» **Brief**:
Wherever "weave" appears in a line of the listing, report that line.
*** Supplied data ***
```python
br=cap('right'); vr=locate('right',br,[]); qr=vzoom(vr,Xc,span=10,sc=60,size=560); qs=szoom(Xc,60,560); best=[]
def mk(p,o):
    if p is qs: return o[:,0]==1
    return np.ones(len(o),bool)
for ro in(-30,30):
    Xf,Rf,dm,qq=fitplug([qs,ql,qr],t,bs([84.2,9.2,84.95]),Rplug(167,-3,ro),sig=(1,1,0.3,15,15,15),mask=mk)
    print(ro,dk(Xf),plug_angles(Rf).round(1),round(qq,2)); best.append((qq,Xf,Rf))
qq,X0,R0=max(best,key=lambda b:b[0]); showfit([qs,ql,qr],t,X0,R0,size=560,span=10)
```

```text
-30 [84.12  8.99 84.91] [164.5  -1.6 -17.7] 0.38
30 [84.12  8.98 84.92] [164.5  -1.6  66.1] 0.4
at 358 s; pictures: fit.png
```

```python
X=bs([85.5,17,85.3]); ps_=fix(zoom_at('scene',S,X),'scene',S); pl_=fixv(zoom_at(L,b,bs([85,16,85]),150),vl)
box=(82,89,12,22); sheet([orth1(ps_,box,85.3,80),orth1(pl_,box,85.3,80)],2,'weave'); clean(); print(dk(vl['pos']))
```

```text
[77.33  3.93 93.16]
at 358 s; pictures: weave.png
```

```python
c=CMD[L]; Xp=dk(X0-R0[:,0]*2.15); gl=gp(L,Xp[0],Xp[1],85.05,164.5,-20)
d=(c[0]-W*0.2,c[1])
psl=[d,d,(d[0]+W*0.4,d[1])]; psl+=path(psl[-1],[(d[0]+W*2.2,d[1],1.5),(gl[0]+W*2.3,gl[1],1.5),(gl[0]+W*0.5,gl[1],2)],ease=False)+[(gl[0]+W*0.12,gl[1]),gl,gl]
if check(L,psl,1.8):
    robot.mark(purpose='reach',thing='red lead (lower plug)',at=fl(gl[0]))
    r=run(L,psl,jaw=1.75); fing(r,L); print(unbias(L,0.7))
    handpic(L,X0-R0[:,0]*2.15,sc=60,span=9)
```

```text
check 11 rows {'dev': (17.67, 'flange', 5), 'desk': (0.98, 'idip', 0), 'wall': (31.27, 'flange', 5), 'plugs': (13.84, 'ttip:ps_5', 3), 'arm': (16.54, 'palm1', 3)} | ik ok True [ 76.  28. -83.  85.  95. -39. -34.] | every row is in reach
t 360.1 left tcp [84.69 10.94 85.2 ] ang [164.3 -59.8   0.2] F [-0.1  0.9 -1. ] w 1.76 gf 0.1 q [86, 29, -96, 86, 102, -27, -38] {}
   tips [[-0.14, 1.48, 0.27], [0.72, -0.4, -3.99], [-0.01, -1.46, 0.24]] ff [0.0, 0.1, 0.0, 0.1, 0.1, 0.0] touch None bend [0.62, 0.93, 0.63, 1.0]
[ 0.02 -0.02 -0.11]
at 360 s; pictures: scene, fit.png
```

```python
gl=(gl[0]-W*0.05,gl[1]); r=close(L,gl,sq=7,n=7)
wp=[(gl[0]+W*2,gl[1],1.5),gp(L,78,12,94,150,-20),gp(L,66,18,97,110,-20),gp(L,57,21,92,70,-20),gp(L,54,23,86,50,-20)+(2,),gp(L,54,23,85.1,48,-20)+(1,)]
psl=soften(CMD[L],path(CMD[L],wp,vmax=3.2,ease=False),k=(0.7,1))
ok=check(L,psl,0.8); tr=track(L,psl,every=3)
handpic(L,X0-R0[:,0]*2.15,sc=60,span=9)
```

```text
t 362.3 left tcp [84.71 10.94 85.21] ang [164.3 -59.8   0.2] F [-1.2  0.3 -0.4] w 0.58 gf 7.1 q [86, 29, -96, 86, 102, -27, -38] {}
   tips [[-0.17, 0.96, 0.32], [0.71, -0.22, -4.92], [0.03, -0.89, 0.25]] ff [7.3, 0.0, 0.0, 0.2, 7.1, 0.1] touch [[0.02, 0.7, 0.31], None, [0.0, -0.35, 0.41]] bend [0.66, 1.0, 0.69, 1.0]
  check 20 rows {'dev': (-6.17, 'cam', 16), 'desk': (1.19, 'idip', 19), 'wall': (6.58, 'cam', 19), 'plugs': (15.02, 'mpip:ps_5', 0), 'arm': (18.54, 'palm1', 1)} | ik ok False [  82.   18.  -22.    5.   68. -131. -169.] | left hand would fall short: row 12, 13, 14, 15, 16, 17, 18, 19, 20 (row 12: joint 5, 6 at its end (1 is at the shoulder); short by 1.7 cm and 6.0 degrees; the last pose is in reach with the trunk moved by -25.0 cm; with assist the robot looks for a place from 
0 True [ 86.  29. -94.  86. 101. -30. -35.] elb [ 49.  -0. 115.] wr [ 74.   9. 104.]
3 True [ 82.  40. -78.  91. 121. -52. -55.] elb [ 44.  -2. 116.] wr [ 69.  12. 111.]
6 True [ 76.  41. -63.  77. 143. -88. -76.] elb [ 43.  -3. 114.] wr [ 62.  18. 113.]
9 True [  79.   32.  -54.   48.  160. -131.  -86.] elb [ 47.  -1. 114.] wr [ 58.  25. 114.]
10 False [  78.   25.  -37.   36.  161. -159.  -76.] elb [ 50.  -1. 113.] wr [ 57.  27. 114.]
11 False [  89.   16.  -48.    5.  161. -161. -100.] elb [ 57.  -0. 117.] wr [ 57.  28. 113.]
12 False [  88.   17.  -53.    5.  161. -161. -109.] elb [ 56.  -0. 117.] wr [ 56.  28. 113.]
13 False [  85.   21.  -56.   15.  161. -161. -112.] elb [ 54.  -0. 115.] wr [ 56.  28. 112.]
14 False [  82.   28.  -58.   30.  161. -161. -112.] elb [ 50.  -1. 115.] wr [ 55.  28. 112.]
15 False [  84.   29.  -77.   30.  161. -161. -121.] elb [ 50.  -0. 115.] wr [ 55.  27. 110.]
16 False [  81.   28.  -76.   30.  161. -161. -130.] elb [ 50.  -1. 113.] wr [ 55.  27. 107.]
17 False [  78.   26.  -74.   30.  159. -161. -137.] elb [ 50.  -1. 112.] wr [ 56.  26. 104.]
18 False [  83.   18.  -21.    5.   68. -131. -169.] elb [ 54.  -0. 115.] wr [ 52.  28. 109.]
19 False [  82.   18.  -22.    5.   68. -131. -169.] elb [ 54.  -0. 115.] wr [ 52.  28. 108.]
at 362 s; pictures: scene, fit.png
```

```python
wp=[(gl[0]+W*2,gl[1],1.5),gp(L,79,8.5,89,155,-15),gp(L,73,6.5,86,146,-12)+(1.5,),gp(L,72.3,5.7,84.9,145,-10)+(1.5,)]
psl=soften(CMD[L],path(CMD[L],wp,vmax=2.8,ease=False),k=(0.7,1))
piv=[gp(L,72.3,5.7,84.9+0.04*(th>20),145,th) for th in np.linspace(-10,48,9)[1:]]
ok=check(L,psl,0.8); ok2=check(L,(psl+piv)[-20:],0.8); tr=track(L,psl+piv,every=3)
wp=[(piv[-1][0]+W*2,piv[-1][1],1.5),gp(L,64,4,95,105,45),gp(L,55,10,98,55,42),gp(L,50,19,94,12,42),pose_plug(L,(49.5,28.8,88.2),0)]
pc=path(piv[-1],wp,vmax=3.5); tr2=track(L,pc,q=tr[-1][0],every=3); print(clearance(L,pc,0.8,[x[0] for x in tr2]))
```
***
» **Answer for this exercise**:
box=(82,89,12,22); sheet([orth1(ps_,box,85.3,80),orth1(pl_,box,85.3,80)],2,'weave'); clean(); print(dk(vl['pos']))
at 358 s; pictures: weave.png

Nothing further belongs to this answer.